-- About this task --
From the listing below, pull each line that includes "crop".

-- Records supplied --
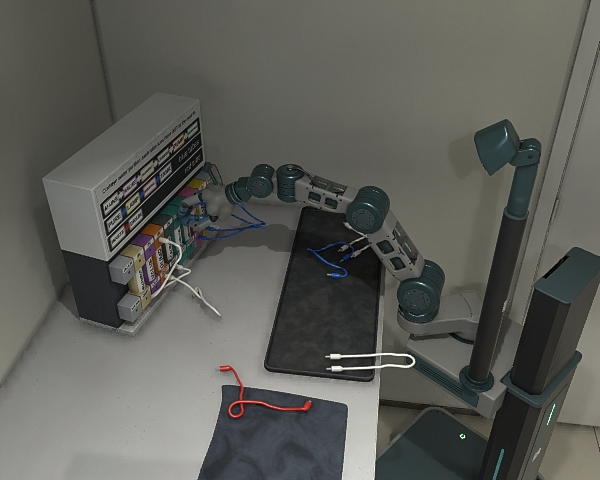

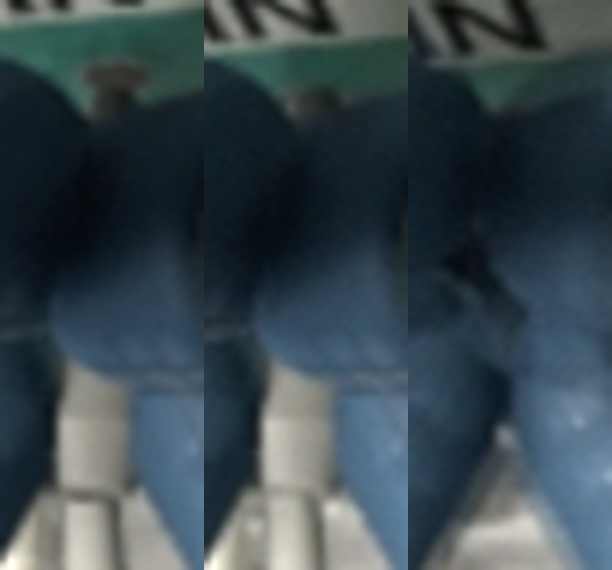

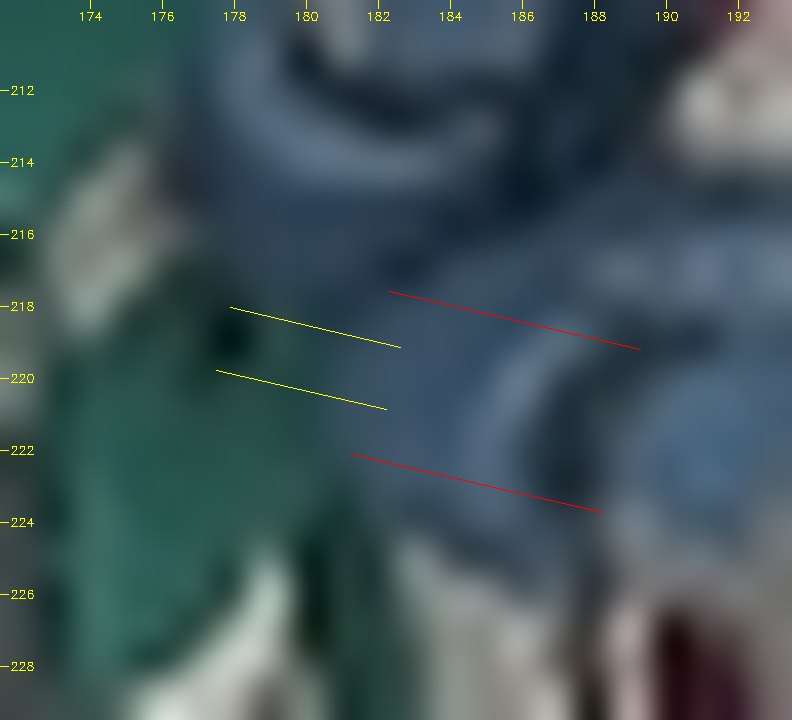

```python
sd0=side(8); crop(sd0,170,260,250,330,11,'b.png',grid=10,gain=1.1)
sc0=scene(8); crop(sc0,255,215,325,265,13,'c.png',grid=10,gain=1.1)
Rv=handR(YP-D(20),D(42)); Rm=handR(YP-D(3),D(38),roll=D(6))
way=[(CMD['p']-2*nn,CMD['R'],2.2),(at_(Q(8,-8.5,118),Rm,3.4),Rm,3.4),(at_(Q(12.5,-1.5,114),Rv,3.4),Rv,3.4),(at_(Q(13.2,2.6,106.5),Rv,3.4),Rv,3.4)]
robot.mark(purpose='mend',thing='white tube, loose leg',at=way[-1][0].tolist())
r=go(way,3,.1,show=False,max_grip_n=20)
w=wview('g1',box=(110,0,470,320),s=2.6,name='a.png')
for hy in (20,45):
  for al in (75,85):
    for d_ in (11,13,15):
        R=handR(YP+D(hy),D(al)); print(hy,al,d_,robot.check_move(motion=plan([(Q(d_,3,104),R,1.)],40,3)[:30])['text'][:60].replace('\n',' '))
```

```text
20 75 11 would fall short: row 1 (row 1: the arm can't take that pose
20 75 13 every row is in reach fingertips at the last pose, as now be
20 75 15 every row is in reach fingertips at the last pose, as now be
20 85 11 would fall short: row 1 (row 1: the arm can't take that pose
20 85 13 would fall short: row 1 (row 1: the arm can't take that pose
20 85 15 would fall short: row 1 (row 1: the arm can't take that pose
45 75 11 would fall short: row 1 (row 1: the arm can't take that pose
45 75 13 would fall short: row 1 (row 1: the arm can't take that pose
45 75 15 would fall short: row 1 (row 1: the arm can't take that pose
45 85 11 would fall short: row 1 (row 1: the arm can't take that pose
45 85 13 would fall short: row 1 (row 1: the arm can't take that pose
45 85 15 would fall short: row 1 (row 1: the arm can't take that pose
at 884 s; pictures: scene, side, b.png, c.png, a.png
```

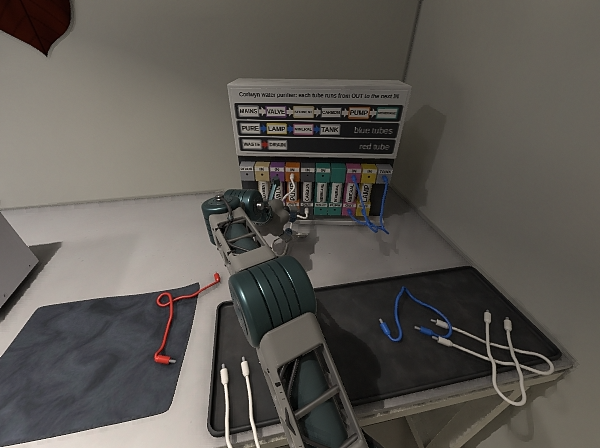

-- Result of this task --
sd0=side(8); crop(sd0,170,260,250,330,11,'b.png',grid=10,gain=1.1)
sc0=scene(8); crop(sc0,255,215,325,265,13,'c.png',grid=10,gain=1.1)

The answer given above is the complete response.